Nevertheless, retired Air Chief Marshal Angus Houston, who is in charge of the Australian search agency, has said the Chinese findings were an important and encouraging lead.

The search area where Flight 370 is thought to have hit the ocean continues to be refined based on technical analysis by air crash investigators from Malaysia, the U.S., the U.K., China and Australia. Authorities are now focusing on the southern part of the designated search zone, which has been divided into three dispersed blocks, based on the latest analysis that suggests the missing flight traveled slightly farther south than previously thought.

"The area of highest probability we think is now probably in the southern part of the area pretty close to where Haixun 01 is operating," Air Chief Marshal Houston said Sunday. When it detected the pings, Haixun 01 had been searching in an area of the southern Indian Ocean close to but still outside three designated search zones.

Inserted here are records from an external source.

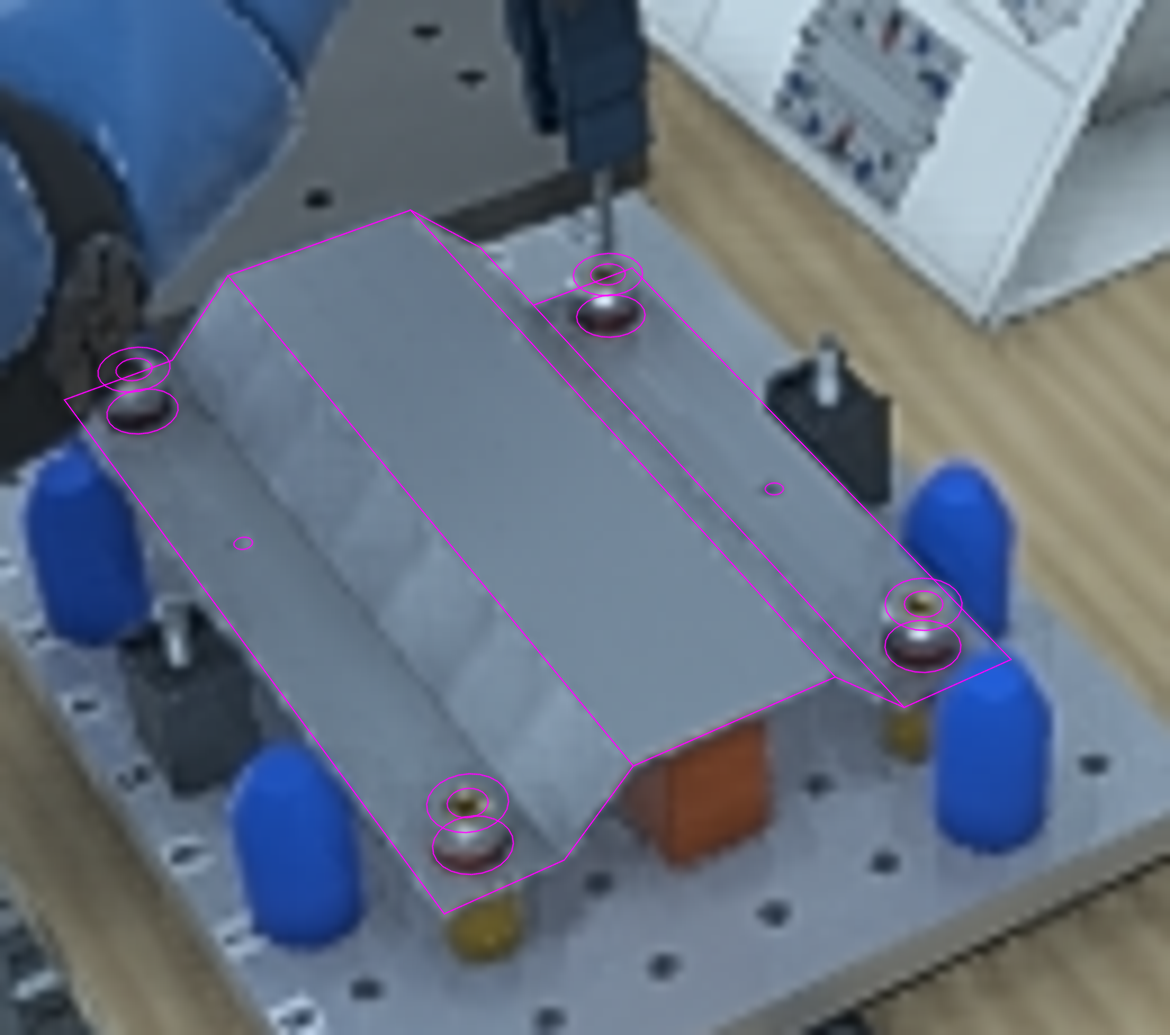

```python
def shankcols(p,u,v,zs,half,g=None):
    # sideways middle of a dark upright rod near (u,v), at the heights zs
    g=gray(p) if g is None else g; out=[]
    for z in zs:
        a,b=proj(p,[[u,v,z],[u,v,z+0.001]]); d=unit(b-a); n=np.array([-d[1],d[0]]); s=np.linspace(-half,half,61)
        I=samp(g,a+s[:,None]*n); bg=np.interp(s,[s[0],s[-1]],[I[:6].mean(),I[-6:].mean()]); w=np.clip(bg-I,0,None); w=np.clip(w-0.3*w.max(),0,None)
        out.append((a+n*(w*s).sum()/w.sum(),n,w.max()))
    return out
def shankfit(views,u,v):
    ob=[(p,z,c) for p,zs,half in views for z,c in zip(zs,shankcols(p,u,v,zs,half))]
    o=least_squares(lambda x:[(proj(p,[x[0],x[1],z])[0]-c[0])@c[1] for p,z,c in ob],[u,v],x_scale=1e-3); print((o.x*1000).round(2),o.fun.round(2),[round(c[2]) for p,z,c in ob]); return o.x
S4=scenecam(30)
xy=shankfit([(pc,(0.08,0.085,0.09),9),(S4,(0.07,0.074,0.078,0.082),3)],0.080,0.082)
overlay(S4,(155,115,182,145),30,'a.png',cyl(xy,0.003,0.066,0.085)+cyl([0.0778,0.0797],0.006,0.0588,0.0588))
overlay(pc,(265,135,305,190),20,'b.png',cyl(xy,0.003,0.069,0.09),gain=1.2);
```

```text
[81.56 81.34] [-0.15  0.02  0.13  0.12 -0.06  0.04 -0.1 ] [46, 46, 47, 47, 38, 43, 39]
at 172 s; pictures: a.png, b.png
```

Air Marshal Houston dismissed the idea that China was acting unilaterally.

"China's sharing everything that's relevant to this search," he said, adding that the agency was "very satisfied" with the "consultation and coordination" it was receiving from China, which lost 153 citizens aboard the missing plane.

The focus of the search for Flight 370 swung abruptly to the southern Indian Ocean on March 20, based on satellite images of possible plane debris. It later shifted around 700 miles to the north of the first search zone in the ocean after further calculations were made to radar data.

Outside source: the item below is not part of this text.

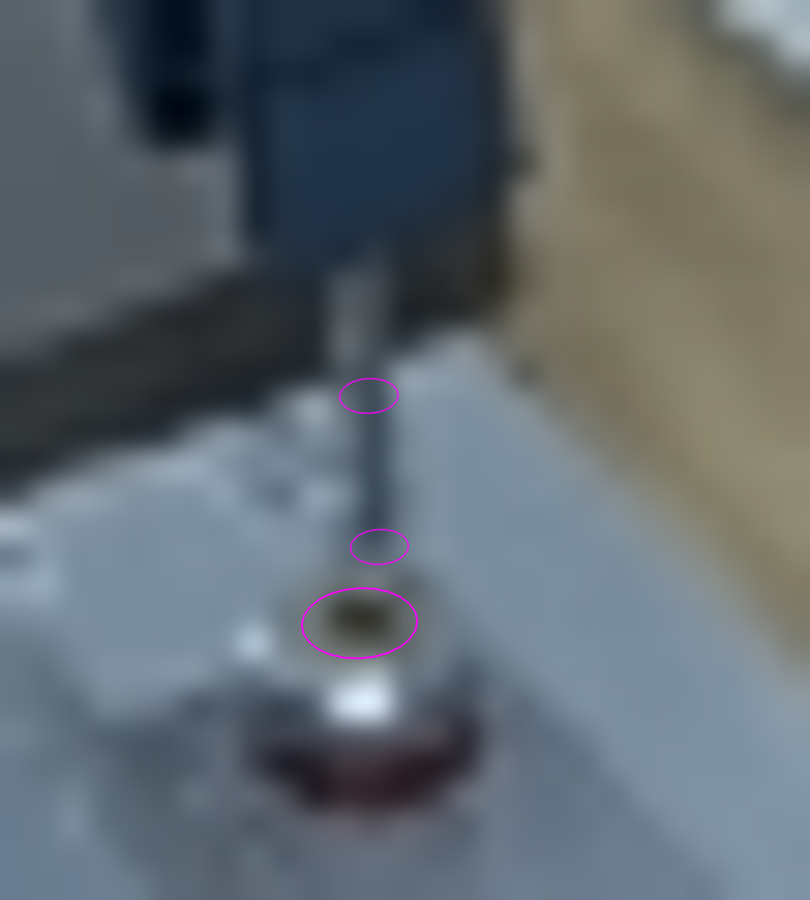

Now in its fifth week, the hunt for Flight 370 so far has yielded only unrelated scraps of junk. Last week, the search was joined by a U.K. military submarine equipped to detect signals from the flight-data and cockpit voice recorders. The nuclear-powered HMS Tireless, built for the Royal Navy as a Cold War attack vehicle, has equipment on board that may also help pinpoint signals from Flight 370's recorders. It could also be used to search for aircraft wreckage along the largely undisturbed seabed.

Andy Pasztor contributed to this article.